When the lights come up on And Tell Sad Stories of the Death of Queens — which is playing at the Yale Cabaret now through Saturday night— something transformative is already taking place.
It’s not just the elaborate set, arranged to reflect queer New Orleans circa 1957.
The specter of Tennessee Williams is everywhere: reclining on the chaise, where he’s dressed in a nothing but a red silk kimono; mixing a cocktail at a well-stocked bar; straight-backed and skinny at a typewriter, a set of flexing, manicured fingers striking the keytop as a ribbon whirs away inside.
I think the strange/the crazed/the queer/will have their holiday this year, Williams writes out, letting the verse bounce and echo in his head. I think for just a little while/there will be pity for the wild.
Back in 2016 New Haven, an audience is wide-eyed at the words, watching as they fly from the main character’s drawling lips to a “straight” sailor’s unwilling ears, settling back on the page when they see they are not welcome. There is something exquisite and unsettling about the whole exchange, as if 60-plus years of queer history are being smushed together, and can’t find quite the right fit.
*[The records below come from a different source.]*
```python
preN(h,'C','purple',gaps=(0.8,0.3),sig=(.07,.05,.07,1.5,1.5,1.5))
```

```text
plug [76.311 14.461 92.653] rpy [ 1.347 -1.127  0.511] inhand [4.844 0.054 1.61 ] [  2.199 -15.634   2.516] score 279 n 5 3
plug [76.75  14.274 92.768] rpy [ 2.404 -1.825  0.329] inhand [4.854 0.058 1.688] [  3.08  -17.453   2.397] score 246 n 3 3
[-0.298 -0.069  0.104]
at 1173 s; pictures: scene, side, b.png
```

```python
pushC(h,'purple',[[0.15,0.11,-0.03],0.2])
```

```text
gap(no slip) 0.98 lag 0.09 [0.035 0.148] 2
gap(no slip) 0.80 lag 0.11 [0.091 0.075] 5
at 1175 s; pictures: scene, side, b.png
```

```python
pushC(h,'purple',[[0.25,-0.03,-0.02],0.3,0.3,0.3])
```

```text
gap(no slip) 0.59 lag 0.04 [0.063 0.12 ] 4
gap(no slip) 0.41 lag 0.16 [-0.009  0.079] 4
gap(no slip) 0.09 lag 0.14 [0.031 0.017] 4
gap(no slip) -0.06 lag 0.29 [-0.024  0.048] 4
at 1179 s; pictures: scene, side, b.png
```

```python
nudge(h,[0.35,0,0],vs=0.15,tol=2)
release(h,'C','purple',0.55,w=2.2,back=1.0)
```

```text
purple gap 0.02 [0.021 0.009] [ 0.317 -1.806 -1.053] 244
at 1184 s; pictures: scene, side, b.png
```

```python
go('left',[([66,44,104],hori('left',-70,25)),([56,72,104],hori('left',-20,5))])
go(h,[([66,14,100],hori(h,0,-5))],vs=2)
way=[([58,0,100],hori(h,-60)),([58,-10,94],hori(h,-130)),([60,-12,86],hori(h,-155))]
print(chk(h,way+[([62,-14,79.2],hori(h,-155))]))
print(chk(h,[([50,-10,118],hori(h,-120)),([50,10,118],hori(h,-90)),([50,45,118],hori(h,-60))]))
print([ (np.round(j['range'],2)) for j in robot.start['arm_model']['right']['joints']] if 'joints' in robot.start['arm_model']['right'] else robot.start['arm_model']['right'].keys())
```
Which feels, surprisingly, like a good thing. In a massive win for first-year director and cab debut Rory Pelsue, Williams’ little-known work takes on a sort of fabulous posterity, walking the tightrope between mid-century gay New Orleans and 21st century America, where it seems impossible that the same systems of sexual oppression, violence and want are still taking place.
In Williams’ world, it is the late 1950s, and New Orleans’ French Quarter is pulsating with a vibrant and not-so-clandestine culture of drag, wildly popular in the city from the 1930s onward. Our main character, Candy, is a queen to rule all queens — or so she would have us believe — who has built up a small fortune through her work as an interior decorator. As she rattles off her successes — three properties in the area, one in old slave quarters, where she may or may not be displacing black people — audience members get a glimpse into the relationship she’s pursuing with Karl, a cash-strapped, ostensibly hetero sailor who rebuffs her advances. Anguish-racked and desperate for companionship after her husband has left her, Candy begs Karl to stay, bending to his will in a way she sees as exercising hers. When he ultimately does, exchanging some seriously abusive sex for money, it feels tragic and joyous and inevitable.
That part, in and of itself, isn’t actually as weird as it may seem to current viewers. As George Chauncey explains in Gay New York, the first half of the 20th century saw straight, working-class men paying gay men and queens for sex, as long as they were permitted to maintain the macho or masculine role. Instead, it’s Karl’s sense of propriety and sexual violence, so out of place in Candy’s world of affect and ornament, that rattles viewers, proving too much for them — and for Candy herself — by the end of the night.
But Pelsue and an extraordinary Candy (first-year Yale Drama student Patrick Madden) don’t stop there. Tying a stunning, pristine set and perfectly contained script to current events, Pelsue captures in Williams’ words, now over half a century old, what it means to grapple with gender, cultural appropriation, and otherness. At moments, we feel deeply for Candy, her desperation for Karl’s companionship — and willingness to submit to abuse — at once destructive and intimately familiar. At others, we critique her as she uses her profession to justify, consciously or not, a particular taste for japonisme that rivals the MFA Boston’s big cultural gaffe last year. Meanwhile, the script operates with a subtext rich in current and cross-generational references from ignorance-fueled proclamations on trans- and cis- gender use of public spaces to The Danish Girl, the straightest queer movie to come out of 2015.
There is one truth that still stands tall at the end of the night, as audience members start to make sense of the others. This country, as Candy herself says near the beginning of the show, would be absolutely barbaric without queens. And without immigrants. And without black lives mattering. And without others, so many others, reveling however carefully in their otherness. It would be a crying shame if we ever forgot that.